With Ohio State looming next Saturday for a potential shot at the Big Ten East division title, Michigan took care of business in Happy Valley with a workman-like 28-16 victory over Penn State.

The defense held Penn State to 207 yards of total offense — most of which came on three big plays — and sacked Christian Hackenberg four times. Jake Rudock continued his ascension with a 25 of 38 for 256 yards and two touchdown performance to lead the Wolverines to victory.

Penn State struck first with a 23-yard Tyler Davis field goal on its first possession of the game, but Michigan answered with a 7-play, 89-yard drive that was capped by a 26-yard touchdown pass from Jake Rudock to Jake Butt. After a Penn State three and out, Michigan made the first mistake of the game when Rudock was intercepted by linebacker Brandon Bell. But Michigan’s defense held strong and forced a punt.

UM-PennState-small-FINAL
Final Stats
Michigan Penn State
Score 28 16
Record 9-2 (6-1) 7-4 (4-3)
Total Yards 343 207
Net Rushing Yards 87 70
Net Passing Yards 256 137
First Downs 19 14
Turnovers 2 1
Penalties-Yards 13-117 3-30
Punts-Yards 6-198 6-225
Time of Possession 33:22 26:38
Third Down Conversions 7-of-14 3-of-14
Fourth Down Conversions 0-of-0 1-of-2
Sacks By-Yards 4-26 2-10
Field Goals 0-for-0 3-for-3
PATs 4-for-4 1-for-1
Red Zone Scores-Chances 3-of-4 3-of-3
Red Zone Scores-TDs 3-of-4 0-of-3
Full Box Score

Defenses ruled much of the rest of the first half until Penn State found the end zone for the first time with 1:57 remaining in the half.
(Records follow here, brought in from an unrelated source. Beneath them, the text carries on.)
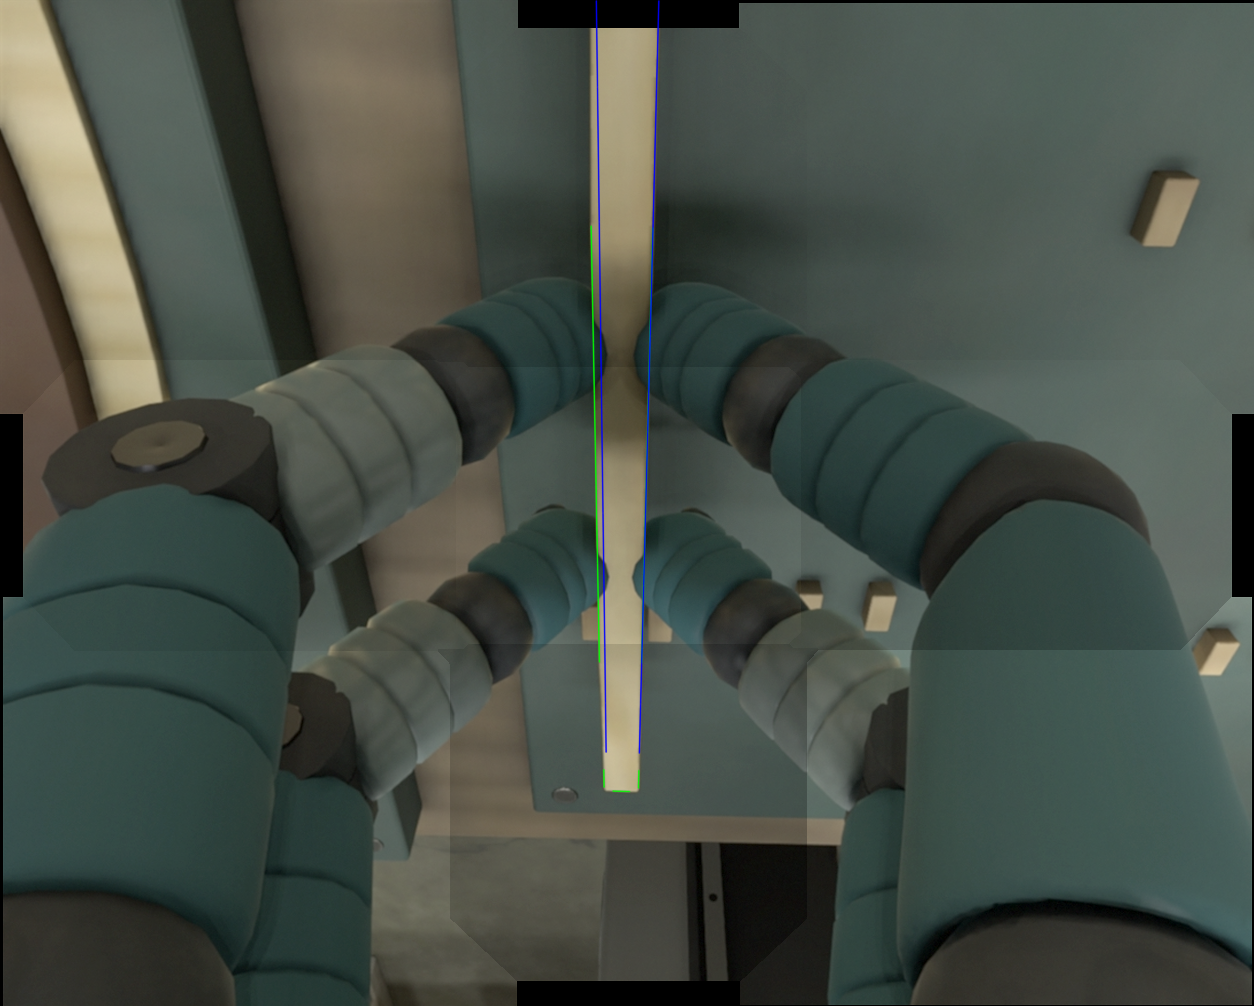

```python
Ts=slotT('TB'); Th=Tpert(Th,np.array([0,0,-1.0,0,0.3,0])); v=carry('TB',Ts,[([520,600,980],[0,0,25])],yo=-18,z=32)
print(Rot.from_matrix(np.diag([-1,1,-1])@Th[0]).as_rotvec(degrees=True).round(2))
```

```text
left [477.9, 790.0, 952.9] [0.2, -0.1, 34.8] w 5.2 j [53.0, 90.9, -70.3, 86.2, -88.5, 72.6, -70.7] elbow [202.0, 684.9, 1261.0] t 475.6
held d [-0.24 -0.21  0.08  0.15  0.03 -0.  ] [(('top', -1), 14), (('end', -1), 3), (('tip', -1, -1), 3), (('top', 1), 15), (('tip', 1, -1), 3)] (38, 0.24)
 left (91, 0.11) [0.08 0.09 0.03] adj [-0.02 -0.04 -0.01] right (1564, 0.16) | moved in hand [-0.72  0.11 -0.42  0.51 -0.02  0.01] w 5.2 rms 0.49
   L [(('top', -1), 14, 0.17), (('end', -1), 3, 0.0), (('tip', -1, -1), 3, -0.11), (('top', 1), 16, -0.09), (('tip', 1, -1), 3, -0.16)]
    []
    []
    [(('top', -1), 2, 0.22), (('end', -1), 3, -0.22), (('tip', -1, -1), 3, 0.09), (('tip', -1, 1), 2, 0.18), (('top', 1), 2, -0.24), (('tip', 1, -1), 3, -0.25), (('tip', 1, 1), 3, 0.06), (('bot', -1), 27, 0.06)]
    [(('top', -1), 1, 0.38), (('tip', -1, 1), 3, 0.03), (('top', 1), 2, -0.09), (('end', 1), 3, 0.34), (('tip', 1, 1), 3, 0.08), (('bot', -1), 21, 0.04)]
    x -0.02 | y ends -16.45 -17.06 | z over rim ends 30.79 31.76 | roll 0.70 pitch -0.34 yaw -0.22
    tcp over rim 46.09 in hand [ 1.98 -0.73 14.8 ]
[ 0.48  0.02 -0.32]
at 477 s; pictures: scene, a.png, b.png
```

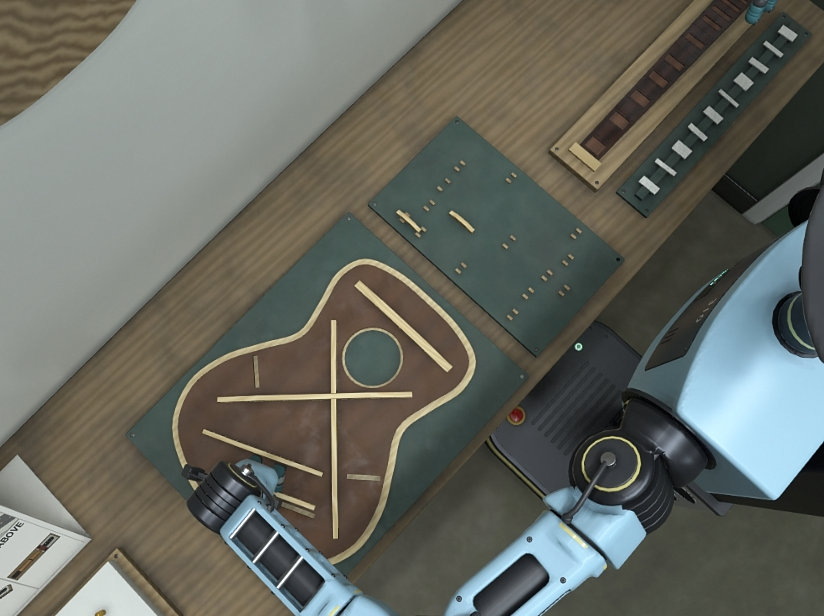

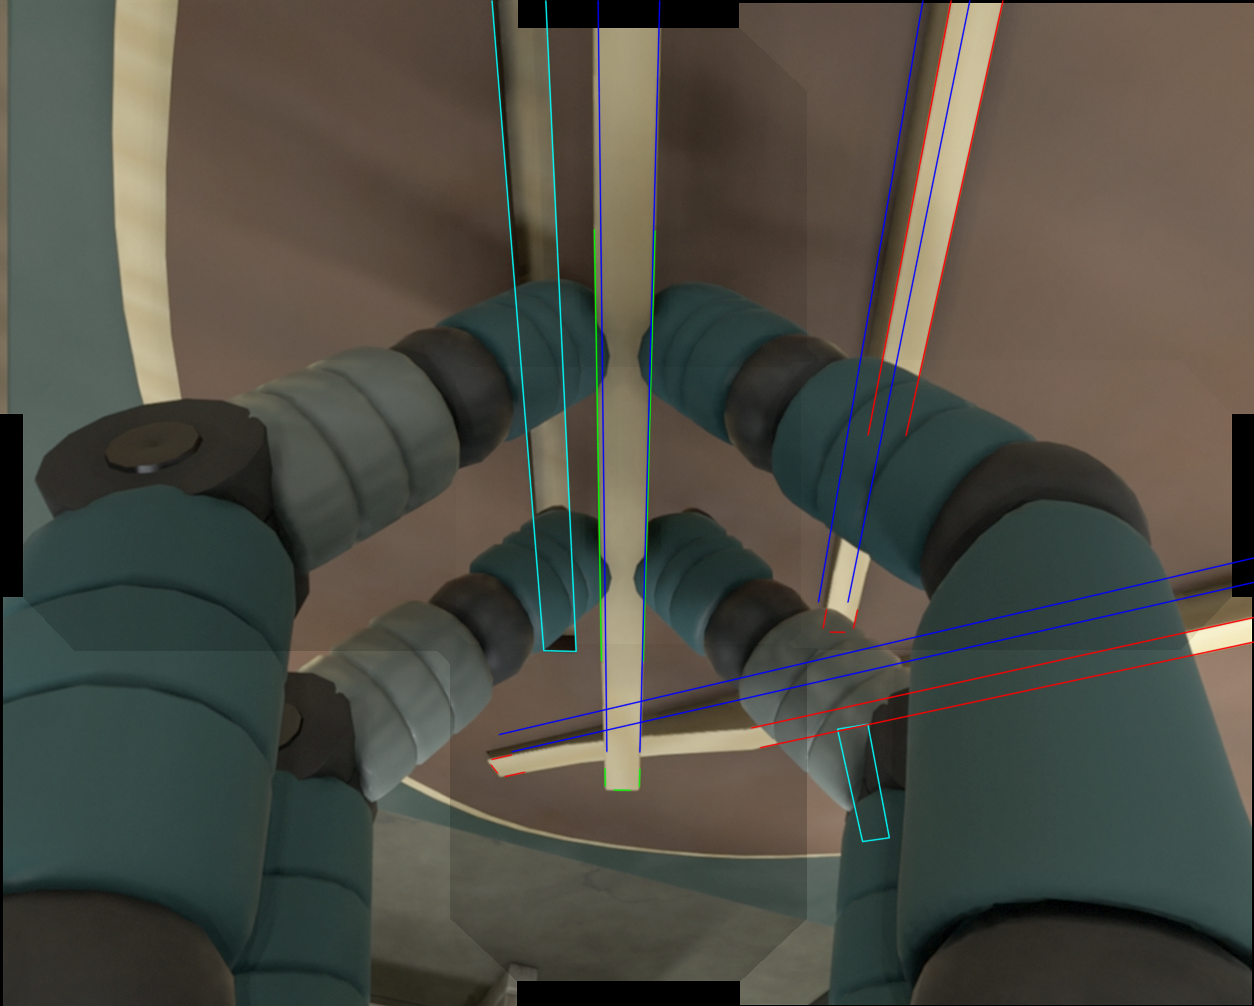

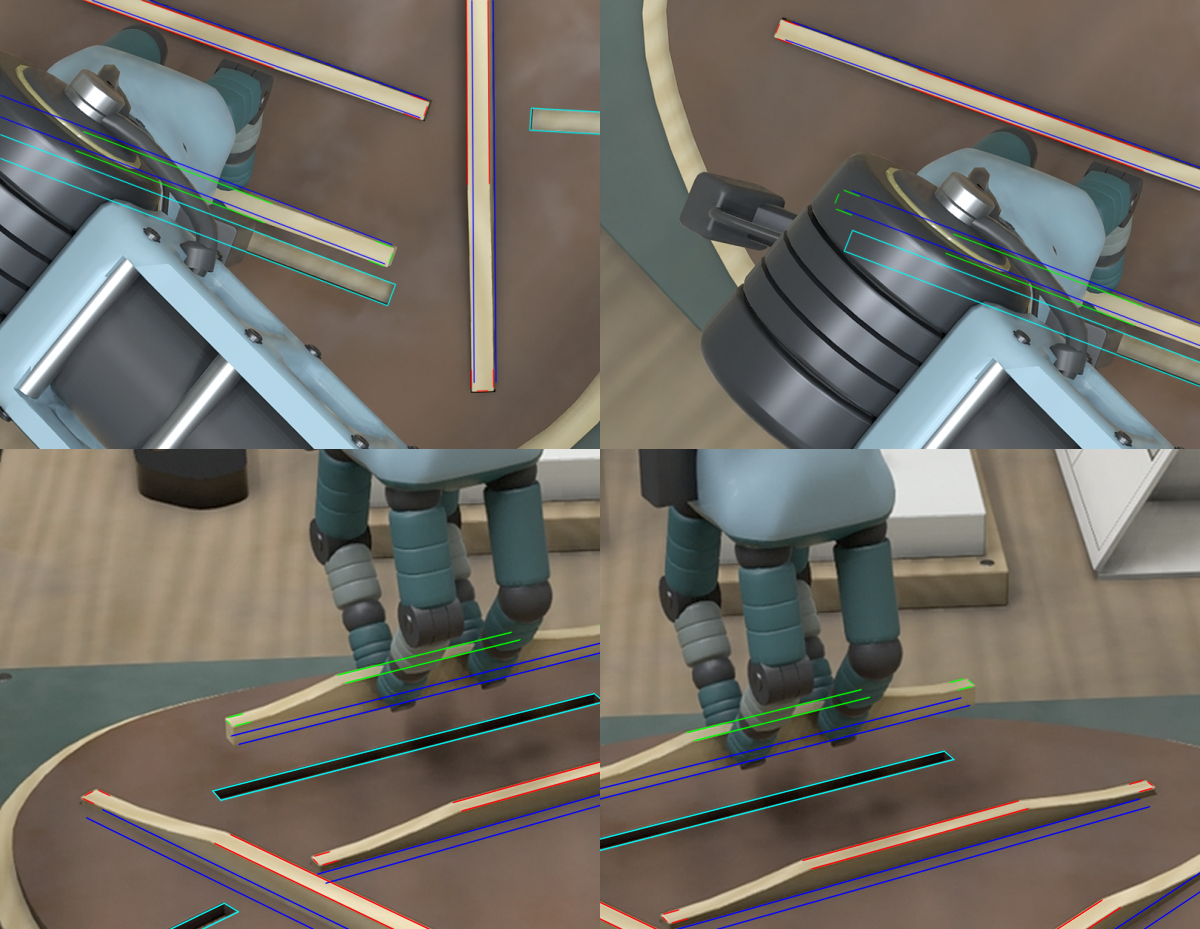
On 3rd-and-6, Christian Hackenberg connected with freshman receiver Saeed Blacknall for a 25-yard touchdown to put the Nittany Lions ahead 10-7.

Michigan marched 70 yards in seven plays on the arm of Rudock, who completed passes of 26 yards to Amara Darboh, four and 11 to De’Veon Smith, 18 to Butt, and then a 11-yard wide receiver screen to Darboh who evaded Penn State defenders and found the end zone. Michigan took a 14-10 lead into the break.
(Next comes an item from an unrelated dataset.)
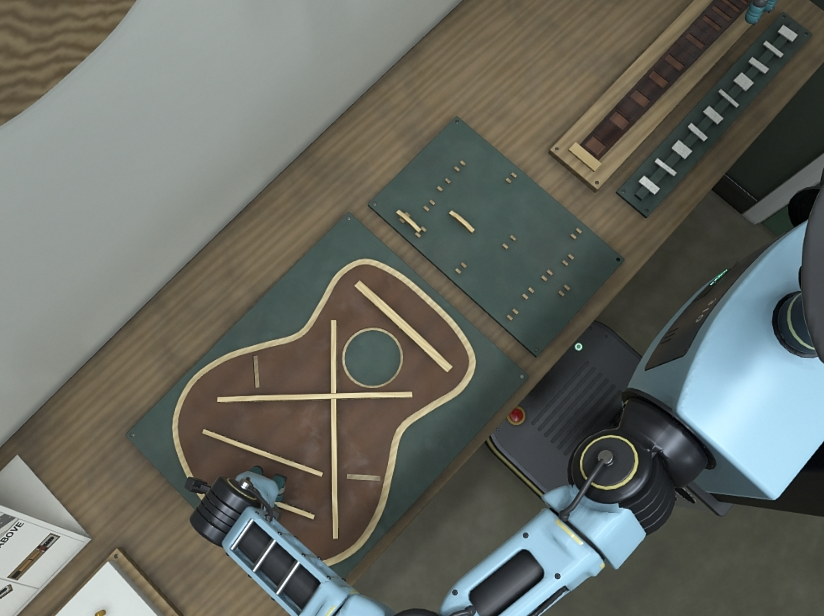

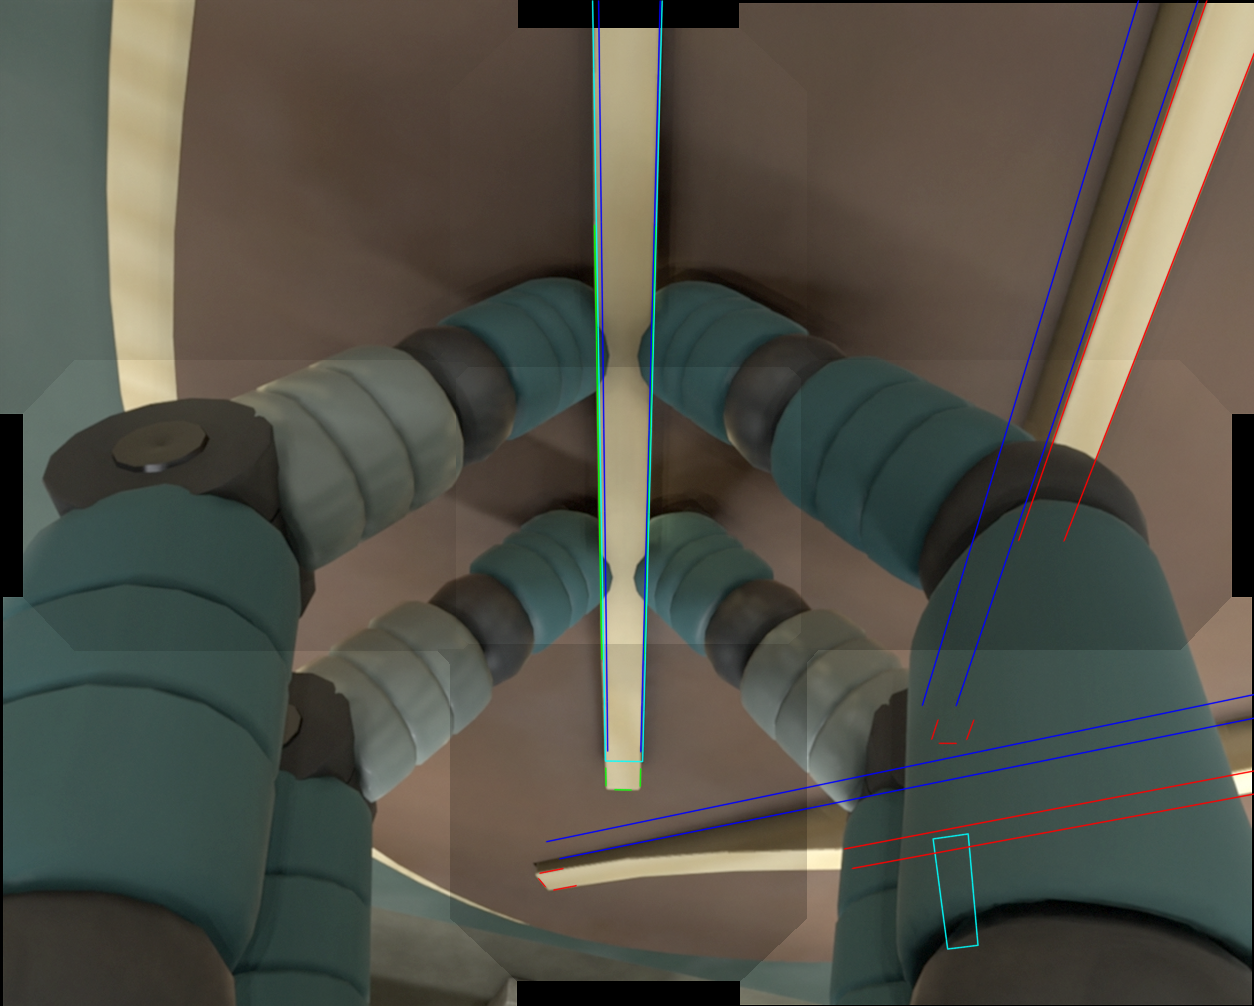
Michigan took the opening possession of the second half across midfield, but stalled and punted it back to Penn State. After forcing a three and out, Michigan again had to punt, but this time return man DeAndre Thompkins muffed it and Jehu Chesson recovered at the PSU 9-yard line. Three plays later, Sione Houma scored from a yard out to put Michigan ahead 21-10.
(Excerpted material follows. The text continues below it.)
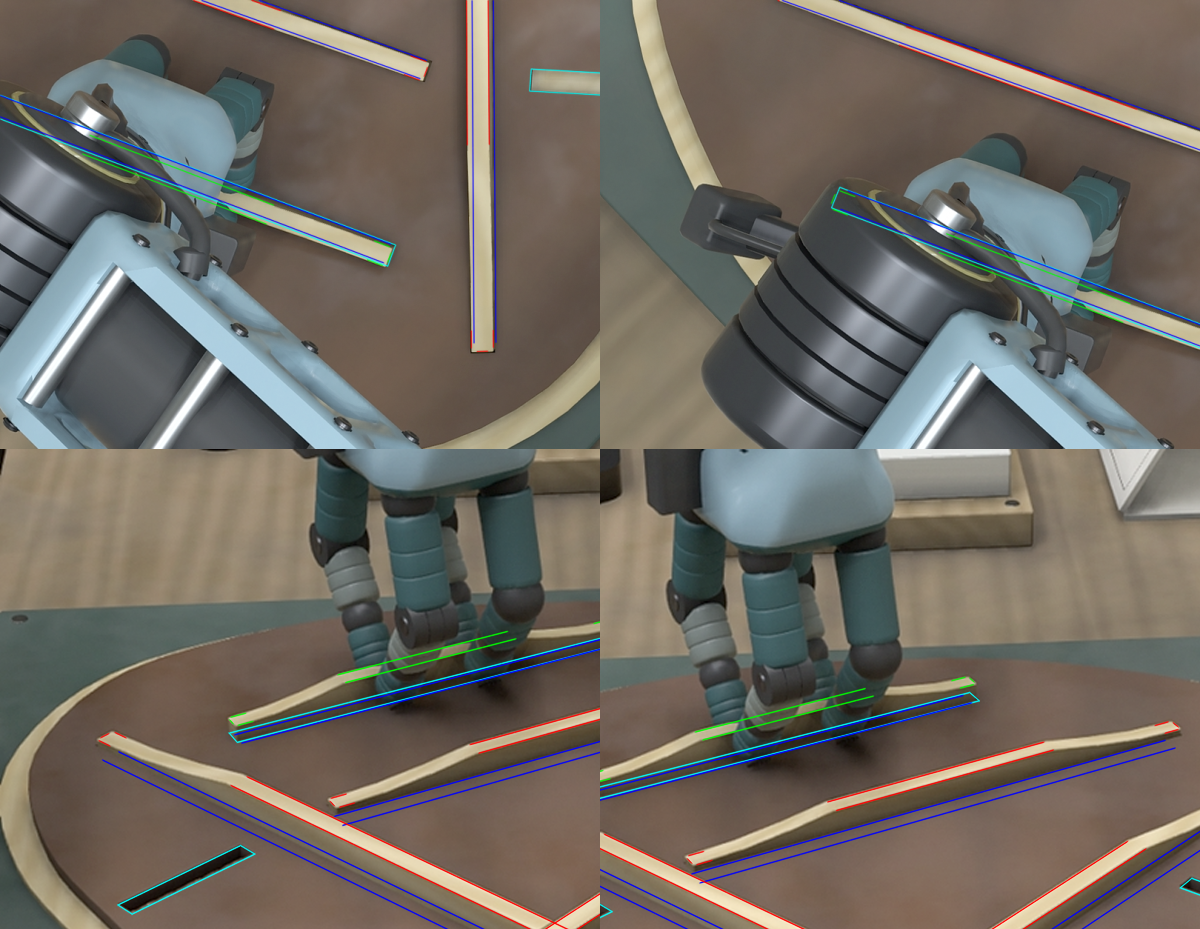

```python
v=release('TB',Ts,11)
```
Another defensive stand gave Michigan the ball back with a chance to put the game away, but Rudock had the ball knocked out of his hands by Bell and Penn State recovered at the Michigan 42. Four plays later, Hackenberg hit Chris Godwin for a 38-yard gain to the Michigan three. But the Michigan defense held strong and forced a 24-yard field goal.

Michigan’s offense went three and out, giving Penn State a chance to tie the game with a touchdown and two-point conversion. The Nittany Lions mounted a 10-play, 62-yard drive, but couldn’t get past the the goal line and had to settle for another field goal, this time from 18 yards out.

With the game slipping away, leading just 21-16 with 7:53 remaining, Michigan needed to get something going. Enter Jourdan Lewis. The program’s single-season record holder for pass breakups took the ensuing kickoff and rumbled 55 yards to the Penn State 40-yard line, giving Michigan’s offense a much-needed boost. On the first play, Chesson took an end around 20 yards, and on 3rd-and-6, Chesson was interfered in the end zone giving Michigan 1st-and-goal at the PSU six. Two plays later, Smith broke the plane to put Michigan ahead 28-16. The defense held Penn State off the scoreboard the rest of the way and Michigan completed its first unbeaten road conference slate since 1997.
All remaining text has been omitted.